The pristine panorama notwithstanding, Diaz and other producers in Puebla say climate change is stalking this mountainous region in central Mexico and threatening the dark green chili pepper for which it is famous.

"The chilies get burned by the sun, and if it rains they go bad," says Diaz, a 55-year-old agricultural engineer, taking a break from work on his plantation outside San Andres Calpan, a village nestled in the skirts of the region's twin volcanoes, Popocatepetl and Iztaccihuatl.

Looking up at the first volcano, which locals affectionately call "Popo", fellow farmer Hilda Cruz concurs that the region is heating up.
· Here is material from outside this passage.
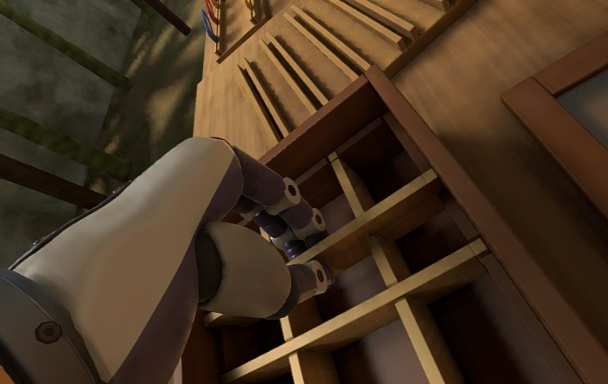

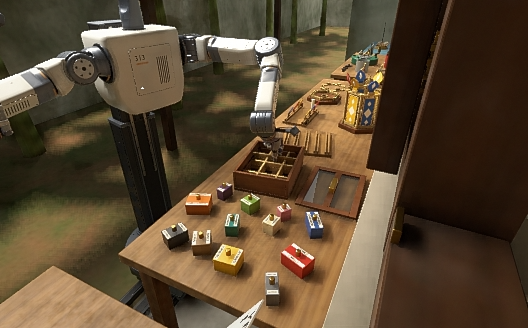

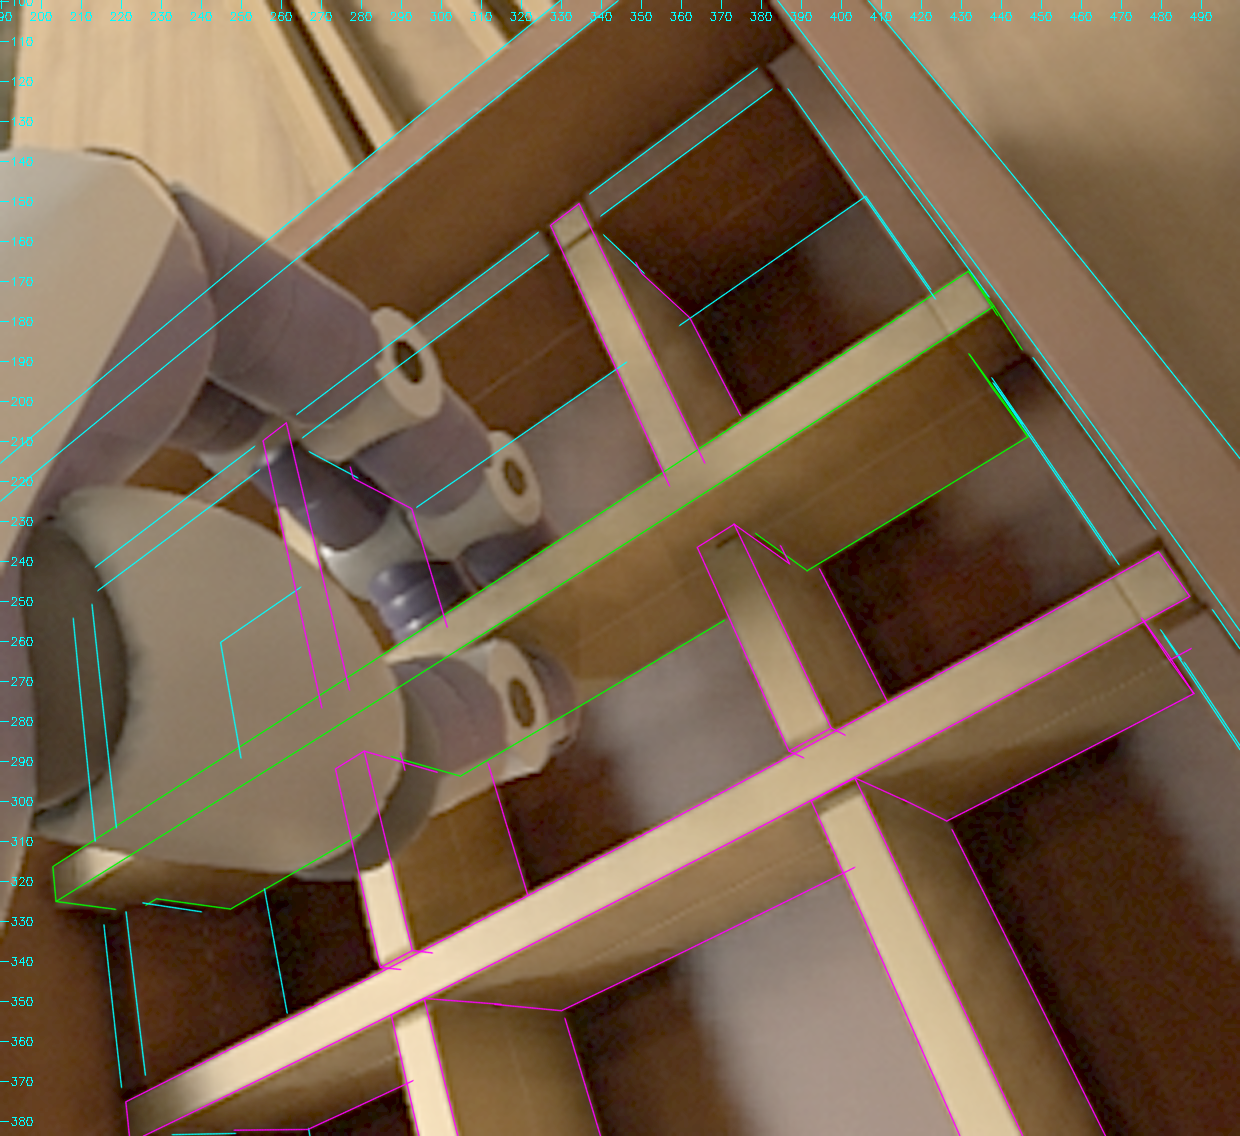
"When I was a little girl, Popocatepetl had snow year-round. I was 35 when I saw it without snow for the first time. It made me cry," says Cruz, now 64.

The disappearing snow has been caused in part by increased volcanic activity inside Popo's crater. But Mexico's environment ministry says climate change is also wreaking havoc on the region, causing droughts, frost and heavy precipitation.

Climate change is just one of the threats facing the ingredients of Mexico's renowned cuisine, which was named an essential part of the world's cultural heritage by UNESCO in 2010.

Hybrid seeds, globalization and consumers' demand for immaculate produce are also taking their toll on ingredients like the poblano, which is used in Puebla's luscious mole dish - a spicy, chocolatey sauce - as well as in chiles en nogada, an iconic dish associated with Mexican Independence Day, September 16.

Some farmers and chefs now are fighting back to save Mexico's indigenous chilies, beans, tomatoes, gourds, maize and more.

They include star chef Ricardo Munoz Zurita, the man behind Azul, one of Mexico City's top restaurants.

Every year in August and September, which is chile en nogada season, he regales customers with his lavish take on the traditional dish. Munoz buys his chilies from Diaz's plantation, which meticulously protects its crop from hybrid seeds.

"They are saving the poblano chili," says the chef.

But he is worried about many of the other 31 ingredients in the traditional chile en nogada, which is stuffed with a mixture of ground meat and fruits.

"The fruits in the stuffing are in serious trouble: panochera apples, San Juan pears, creole peaches, pink pine nuts and fresh walnuts," he says.